主宰俳句
富 士 湧 水
田島 和生 主宰
渡る日や丸子の宿の蜜柑山
まむしぐさ結実赤く藪隠れ
眼白群れ早瀬へ落葉とめどなき
湧水の輪の広がり来冬山葵
また跳ねて富士湧水の冬の鮠(はや)
枇杷の咲き湧水あまくやはらかき
つやつやの茶屋の太梁とろろめし
鶺鴒のよきこゑ二つとろろめし
同人作品評(12月号) 山西 雅子
山小屋に貰ふ番の月鈴子 宮崎 明倫
秋山に登ってその美しさを満喫した夜、山小屋の主から「月鈴子」のつがいを戴いたのでしょう。

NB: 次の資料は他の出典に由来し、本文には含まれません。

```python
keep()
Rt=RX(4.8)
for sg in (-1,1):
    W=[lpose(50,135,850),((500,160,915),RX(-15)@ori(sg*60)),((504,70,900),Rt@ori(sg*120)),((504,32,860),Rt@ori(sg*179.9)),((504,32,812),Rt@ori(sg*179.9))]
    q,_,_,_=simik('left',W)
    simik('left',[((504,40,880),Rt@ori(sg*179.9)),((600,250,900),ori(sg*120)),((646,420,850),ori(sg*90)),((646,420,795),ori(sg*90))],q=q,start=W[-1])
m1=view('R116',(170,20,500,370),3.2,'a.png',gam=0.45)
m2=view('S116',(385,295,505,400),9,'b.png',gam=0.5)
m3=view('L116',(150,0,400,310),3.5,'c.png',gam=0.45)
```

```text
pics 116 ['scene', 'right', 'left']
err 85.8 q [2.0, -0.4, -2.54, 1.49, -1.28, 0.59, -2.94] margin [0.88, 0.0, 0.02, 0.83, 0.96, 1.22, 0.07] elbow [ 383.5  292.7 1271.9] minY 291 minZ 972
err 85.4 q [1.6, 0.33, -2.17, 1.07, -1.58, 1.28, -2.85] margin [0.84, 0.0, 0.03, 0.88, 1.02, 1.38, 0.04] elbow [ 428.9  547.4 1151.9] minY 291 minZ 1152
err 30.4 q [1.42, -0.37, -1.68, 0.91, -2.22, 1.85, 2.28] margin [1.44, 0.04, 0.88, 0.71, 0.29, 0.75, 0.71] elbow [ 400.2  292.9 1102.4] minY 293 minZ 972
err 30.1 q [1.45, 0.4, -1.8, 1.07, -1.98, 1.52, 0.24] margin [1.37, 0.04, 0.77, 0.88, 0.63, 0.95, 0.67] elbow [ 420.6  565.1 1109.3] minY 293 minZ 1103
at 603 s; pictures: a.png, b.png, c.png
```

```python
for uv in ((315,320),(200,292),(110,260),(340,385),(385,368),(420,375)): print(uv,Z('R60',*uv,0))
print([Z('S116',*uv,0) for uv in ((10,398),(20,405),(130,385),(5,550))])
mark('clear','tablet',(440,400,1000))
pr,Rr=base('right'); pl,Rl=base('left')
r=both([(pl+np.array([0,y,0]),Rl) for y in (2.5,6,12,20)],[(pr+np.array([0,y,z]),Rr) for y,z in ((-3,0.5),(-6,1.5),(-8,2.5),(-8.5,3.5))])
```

山の空気を纏った虫の声は、下界に戻ってもその美しさを失わない。あこがれを抱きます。
紅 頬 集 秀句・佳句 田島 和生 主宰
報恩講茶渋を洗ふ割烹着 宮崎 惠美
報恩講は、浄土真宗の開祖親鸞の忌日法要だろうか。門徒の婦人が白い割烹着を着て、使った茶碗を洗っている。「茶渋」「割烹着」と具体的に詠み、風景もよく見え、大変いい。
以上、俳誌「雉」2月号より抜粋いたしました。